Beer News

News by | Jun 2009 | Issue #29
Photo by Dan Kirchberger

Amidst Nays, Preakness Officials Defend “No Outside Alcohol” Rule

For a long time, the Preakness Stakes was one of the few professional sporting events that allowed attendees to bring in outside alcoholic beverages. Young people would flock to Baltimore’s Pimlico Field and crowd the infield, consume beer and get rowdy.

Perhaps a little too rowdy. Attendees from previous years were famous for running across porta-potty rooftops and lobbing full beer cans onto the track (and at one another), which Pimlico officials felt did not contribute to the “family-friendly” atmosphere they were trying to create.

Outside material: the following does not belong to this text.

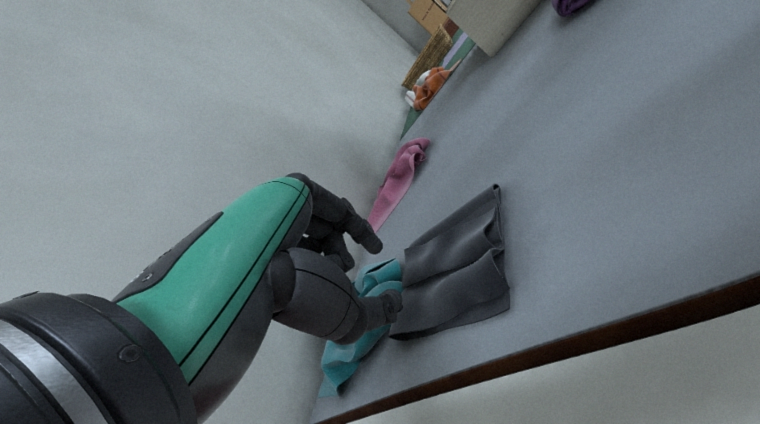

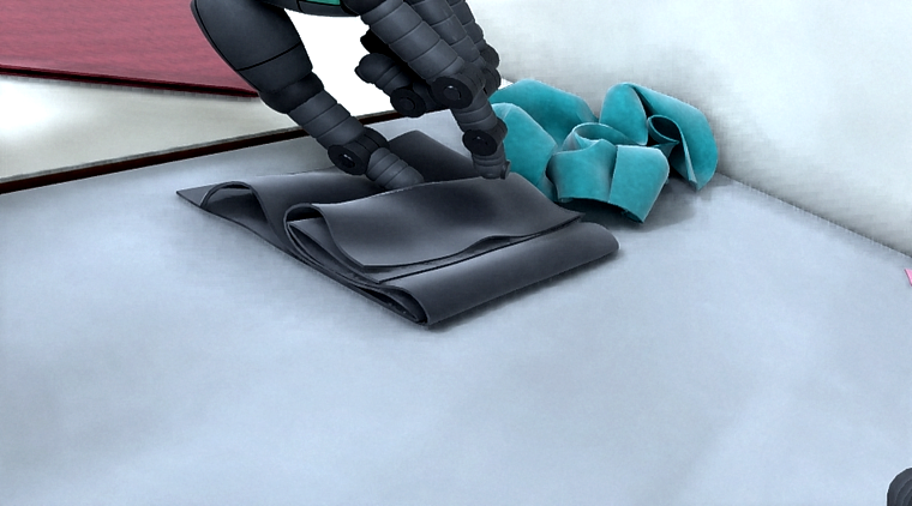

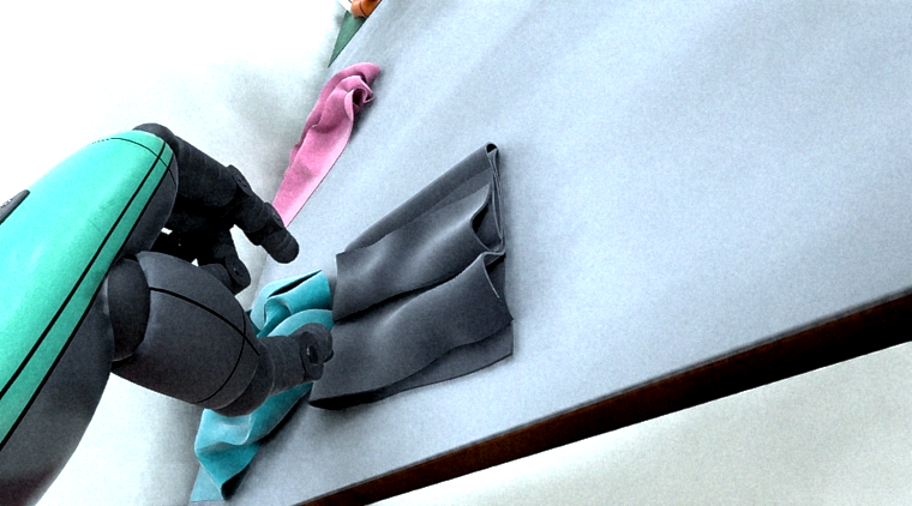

Unfortunately for the infield crowd, this year’s Preakness Stakes had a new rule: no outside beverages allowed. Despite still having alcohol available for modest prices ($1/pint until 11 a.m., $3.50 after), the ruling is being blamed for a sharp drop in attendance. In 2008, the Preakness attracted 112,000 attendees, but 2009’s event only managed to draw in 77,000 guests, creating a void that was felt all over the park. Infield spectators were sparse, and while it allowed fans a better view of the race, it denied food and souvenir vendors the sales volume they depend on each year.

Despite the roughly 30-percent drop in attendance, the betting handle increased 18 percent (over $12 million) from the previous year, bringing the total betting amount to well over $86 million. Pimlico Field officials have acknowledged the immediate consequences of the attendance drop, but feel they are doing the right thing considering long-term effects, and have no plans to reverse the alcohol ban.

Odell Brewing Co. Unveils “Twitter Brew”

Some people can’t seem to “tweet” enough, and others think the social-networking site Twitter is a mere novelty. Love it or hate it, Twitter has migrated into the craft beer world and its users have influenced the latest brew from Fort Collins, Colo.-based Odell Brewing Company.

Blackbird Schwarzbier (nicknamed “Twitter Brew”) was brewed by Odell, but influenced entirely by their followers on Twitter. Throughout the months of April and May, Odell polled their Twitter followers about nearly every aspect of the beer. The brew’s style, hops, malt, alcohol percentage, name, label and even the tap handle were all decided by polling and collective tweeting.

Odell brewer Jeff Doyle stated in a press release that “there are so many people who are interested in brewing, but don’t really have the means to do it. … The Twitter Brew will give them the chance to get involved with the whole process.”

Blackbird’s brewing began on May 8, and it was officially unveiled at Odell Brewing’s tapping party on May 30. The five-barrel, limited release is only available in Odell’s Tap Room.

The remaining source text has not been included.